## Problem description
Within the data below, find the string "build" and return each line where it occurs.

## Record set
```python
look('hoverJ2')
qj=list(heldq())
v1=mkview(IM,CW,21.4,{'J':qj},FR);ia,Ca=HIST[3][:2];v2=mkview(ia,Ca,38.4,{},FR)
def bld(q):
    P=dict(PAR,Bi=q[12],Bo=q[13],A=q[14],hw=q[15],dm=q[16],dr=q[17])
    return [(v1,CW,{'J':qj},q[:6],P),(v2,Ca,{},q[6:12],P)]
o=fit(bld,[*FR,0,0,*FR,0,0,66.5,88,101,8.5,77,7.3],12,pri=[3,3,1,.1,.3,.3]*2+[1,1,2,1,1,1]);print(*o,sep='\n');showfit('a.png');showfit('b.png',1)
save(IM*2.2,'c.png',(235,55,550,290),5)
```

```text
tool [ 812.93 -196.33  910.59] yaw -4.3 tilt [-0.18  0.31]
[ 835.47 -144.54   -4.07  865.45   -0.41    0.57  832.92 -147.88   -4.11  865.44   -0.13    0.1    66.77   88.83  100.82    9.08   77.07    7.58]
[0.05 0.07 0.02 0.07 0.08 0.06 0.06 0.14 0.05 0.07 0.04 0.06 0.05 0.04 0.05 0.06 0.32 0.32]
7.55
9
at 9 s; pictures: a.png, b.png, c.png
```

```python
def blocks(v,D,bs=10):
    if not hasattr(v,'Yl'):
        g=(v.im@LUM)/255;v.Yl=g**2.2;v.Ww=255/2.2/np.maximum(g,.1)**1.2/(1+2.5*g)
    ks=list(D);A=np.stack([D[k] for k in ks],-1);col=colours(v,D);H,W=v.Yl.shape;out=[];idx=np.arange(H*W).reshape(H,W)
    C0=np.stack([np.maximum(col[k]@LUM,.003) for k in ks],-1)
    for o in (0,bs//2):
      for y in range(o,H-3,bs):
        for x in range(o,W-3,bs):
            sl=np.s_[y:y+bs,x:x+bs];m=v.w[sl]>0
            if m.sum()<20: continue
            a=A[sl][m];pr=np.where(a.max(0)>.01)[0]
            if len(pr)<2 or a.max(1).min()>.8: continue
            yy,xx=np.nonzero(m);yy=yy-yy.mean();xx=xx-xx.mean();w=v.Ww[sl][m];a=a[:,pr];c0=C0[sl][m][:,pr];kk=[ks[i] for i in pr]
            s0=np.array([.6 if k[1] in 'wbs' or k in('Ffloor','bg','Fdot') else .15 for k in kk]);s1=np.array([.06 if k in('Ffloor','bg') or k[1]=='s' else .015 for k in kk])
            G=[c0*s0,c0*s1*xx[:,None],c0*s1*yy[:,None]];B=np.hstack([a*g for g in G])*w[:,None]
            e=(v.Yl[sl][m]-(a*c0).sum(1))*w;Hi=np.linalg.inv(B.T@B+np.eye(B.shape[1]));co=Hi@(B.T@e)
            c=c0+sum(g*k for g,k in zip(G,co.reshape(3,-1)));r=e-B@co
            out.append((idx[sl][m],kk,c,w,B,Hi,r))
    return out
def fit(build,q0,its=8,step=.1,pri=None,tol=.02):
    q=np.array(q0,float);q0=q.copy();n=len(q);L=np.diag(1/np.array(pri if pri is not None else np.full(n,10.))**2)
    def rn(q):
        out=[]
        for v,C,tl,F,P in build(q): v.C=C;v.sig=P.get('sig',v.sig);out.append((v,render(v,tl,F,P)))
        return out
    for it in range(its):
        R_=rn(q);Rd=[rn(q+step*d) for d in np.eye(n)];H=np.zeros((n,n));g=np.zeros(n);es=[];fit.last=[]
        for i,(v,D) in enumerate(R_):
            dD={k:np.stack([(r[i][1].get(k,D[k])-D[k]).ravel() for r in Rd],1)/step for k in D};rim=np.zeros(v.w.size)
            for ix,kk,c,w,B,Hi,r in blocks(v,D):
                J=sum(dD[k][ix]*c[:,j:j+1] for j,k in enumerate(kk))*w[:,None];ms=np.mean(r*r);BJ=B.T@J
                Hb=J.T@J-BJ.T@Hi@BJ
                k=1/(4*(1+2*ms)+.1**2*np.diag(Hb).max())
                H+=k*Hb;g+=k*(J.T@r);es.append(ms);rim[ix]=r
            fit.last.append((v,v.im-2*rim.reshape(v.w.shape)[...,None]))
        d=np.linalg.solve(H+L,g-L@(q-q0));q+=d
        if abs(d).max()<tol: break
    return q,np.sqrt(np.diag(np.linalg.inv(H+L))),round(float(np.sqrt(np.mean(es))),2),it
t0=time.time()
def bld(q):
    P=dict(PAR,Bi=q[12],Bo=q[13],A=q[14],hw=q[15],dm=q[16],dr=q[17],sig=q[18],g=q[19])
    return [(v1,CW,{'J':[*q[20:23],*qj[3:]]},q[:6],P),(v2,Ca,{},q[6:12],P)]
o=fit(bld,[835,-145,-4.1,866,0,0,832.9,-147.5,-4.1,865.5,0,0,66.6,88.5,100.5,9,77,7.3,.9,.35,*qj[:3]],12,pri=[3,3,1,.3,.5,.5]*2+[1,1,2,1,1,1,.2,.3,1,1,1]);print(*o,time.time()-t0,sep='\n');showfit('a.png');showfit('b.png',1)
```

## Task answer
def fit(build,q0,its=8,step=.1,pri=None,tol=.02):
        for v,C,tl,F,P in build(q): v.C=C;v.sig=P.get('sig',v.sig);out.append((v,render(v,tl,F,P)))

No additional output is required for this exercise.